In regards to democracy, even though it isn't dealt with in The Prince, Machiavelli does believe that leaders need to change both their tactics and their ideas when needed.  Machiavelli insists that even the best-made plans of any ruler might need to be put aside for the betterment of the country and its people.  Machiavelli would certainly recommend this as good behavior for any ruler or democratic governing body. 

Here, I must talk a bit about Machiavelli praising good male role models.  This is one idea that I think we could get behind.

A return to first principles in a republic is sometimes caused by the simple virtues of one man.  His good example has such an influence that the good men strive to imitate him, and the wicked are ashamed to lead a life so contrary to his example.

So, perhaps we can take this as both a recommendation in our modern society, an example of "worthwhile behavior," and how ideas can be "exemplified."  Good male role models are always needed.
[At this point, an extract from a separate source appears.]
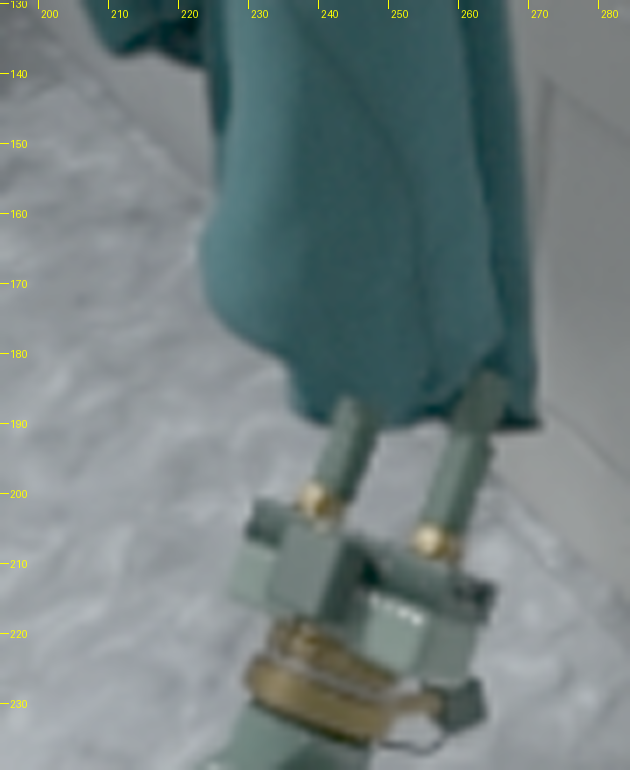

In regards to "society being improved by implementing more" of these ideas, in general I disagree.  Look no further than our own English language and the word "Machiavellian."  The definition of Machiavellian is

Being or acting in accordance with the principles of government analyzed in ... The Prince, in which political expediency is placed above morality and the use of craft and deceit to maintain the authority and carry out the policies of a ruler is described.

Note that "political expediency" is more important than "morality."  Deceit is also used for crafty and secret and even dishonest plans.  In fact, the difference between right and wrong isn't even important; therefore, all that matters is that a ruler keeps his/her rule. In my opinion, morality should never be put under the foot of politics.